I am working on a scalable datastore implementation that can support working with data files from a few KB to a TB or more in size on a 32-bit or 64-bit system.

The datastore utilizes a Copy-on-Write design; always appending new or modified data to the end of the data file and never doing in-place edits to existing data.

The system can host 1 or more database; each represented by a file on-disk.

The details of the implementation are not important; the only important detail being that I need to constantly append to the file and grow it from KB, to MB, to GB to TB while at the same time randomly skipping around the file for read operations to answer client requests.

First-Thoughts

At first glance I knew I wanted to use memory-mapped files so I could push the burden of efficiently managing the in-memory state of the data onto the host OS and out of my code.

Then all my code needs to worry about is serializing the append-to-file operations on-write, and allowing any number of simultaneous readers to seek in the file to answer requests.

Design

Because the individual data-files can grow beyond the 2GB limit of a MappedByteBuffer, I expect that my design will have to include an abstraction layer that takes a write offset and converts it into an offset inside of a specific 2GB segment.

So far so good...

Problems

This is where I started to get hung up and think that going with a different design (proposed below) might be the better way to do this.

From reading through 20 or so "memory mapped" related questions here on SO, it seems mmap calls are sensitive to wanting contiguous runs of memory when allocated. So, for example, on a 32-bit host OS if I tried to mmap a 2GB file, due to memory fragmentation, my chances are slim that mapping will succeed and instead I should use something like a series of 128MB mappings to pull an entire file in.

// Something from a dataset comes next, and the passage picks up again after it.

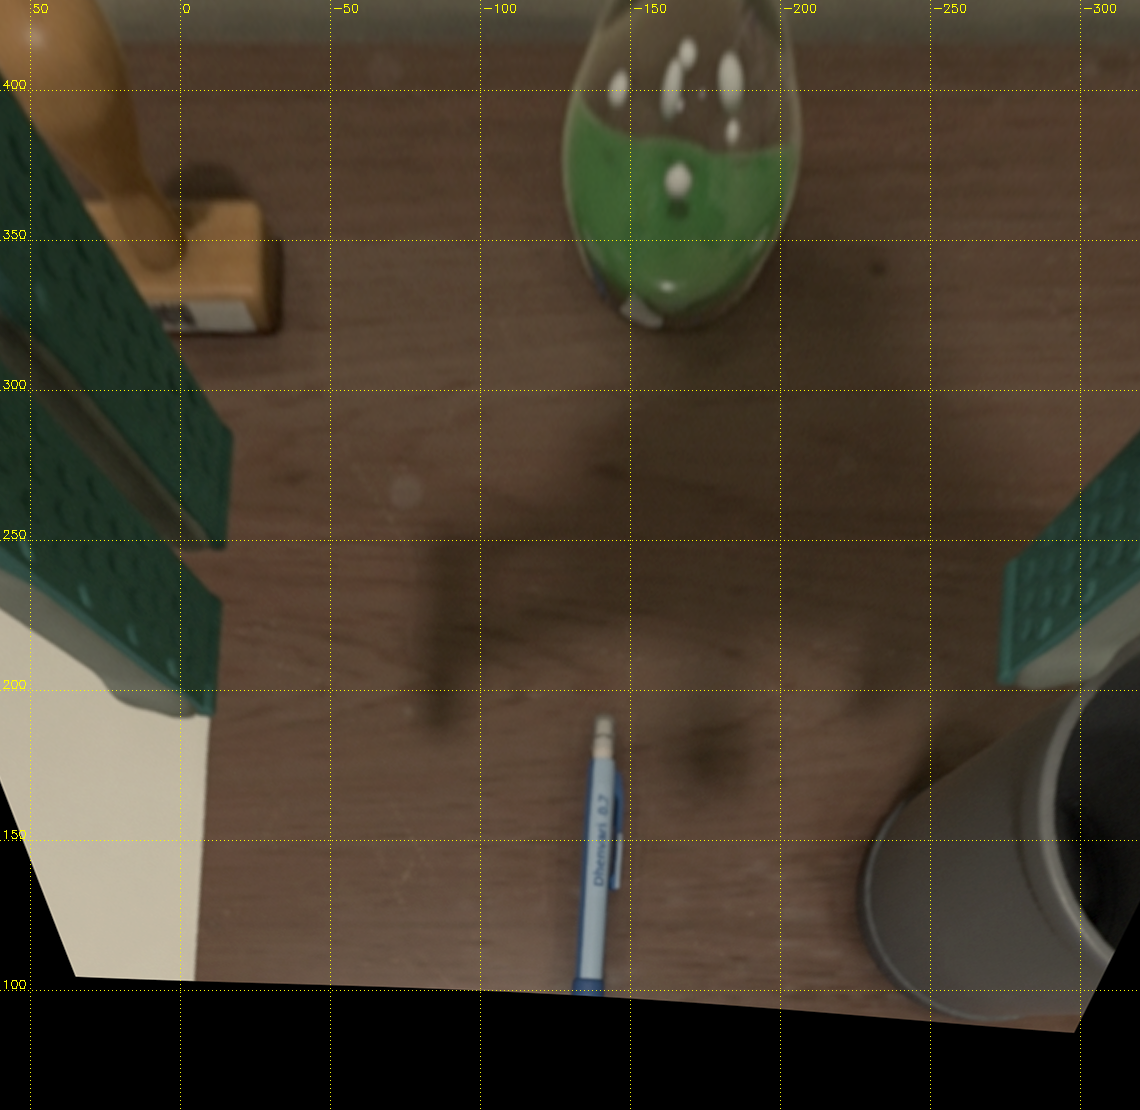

When I think of that design, even say using 1024MB mmap sizes, for a DBMS hosting up a few huge databases all represented by say 1TB files, I now have thousands of memory-mapped regions in memory and in my own testing on Windows 7 trying to create a few hundred mmaps across a multi-GB file, I didn't just run into exceptions, I actually got the JVM to segfault every time I tried to allocate too much and in one case got the video in my Windows 7 machine to cut out and re-initialize with a OS-error-popup I've never seen before.

Regardless of the argument of "you'll never likely handle files that large" or "this is a contrived example", the fact that I could code something up like that with those type of side effects put my internal alarm on high-alert and made consider an alternative impl (below).

BESIDES that issue, my understanding of memory-mapped files is that I have to re-create the mapping every time the file is grown, so in the case of this file that is append-only in design, it literally constantly growing.

I can combat this to some extent by growing the file in chunks (say 8MB at a time) and only re-create the mapping every 8MB, but the need to constantly be re-creating these mappings has me nervous especially with no explicit unmap feature supported in Java.

Question #1 of 2

Given all of my findings up to this point, I would dismiss memory-mapped files as a good solution for primarily read-heavy solutions or read-only solutions, but not write-heavy solutions given the need to re-create the mapping constantly.

But then I look around at the landscape around me with solutions like MongoDB embracing memory-mapped files all over the place and I feel like I a missing some core component here (I do know it allocs in something like 2GB extents at a time, so I imagine they are working around the re-map cost with this logic AND helping to maintain sequential runs on-disk).

At this point I don't know if the problem is Java's lack of an unmap operation that makes this so much more dangerous and unsuitable for my uses or if my understanding is incorrect and someone can point me North.

Alternative Design

An alternative design to the memory-mapped one proposed above that I will go with if my understanding of mmap is correct is as follows:

Define a direct ByteBuffer of a reasonable configurable size (2, 4, 8, 16, 32, 64, 128KB roughly) making it easily compatible with any host platform (don't need to worry about the DBMS itself causing thrashing scenarios) and using the original FileChannel, perform specific-offset reads of the file 1 buffer-capacity-chunk at a time, completely forgoing memory-mapped files at all.

The downside being that now my code has to worry about things like "did I read enough from the file to load the complete record?"

Another down-side is that I don't get to make use of the OS's virtual memory logic, letting it keep more "hot" data in-memory for me automatically; instead I just have to hope the file cache logic employed by the OS is big enough to do something helpful for me here.

Question #2 of 2

I was hoping to get a confirmation of my understanding of all of this.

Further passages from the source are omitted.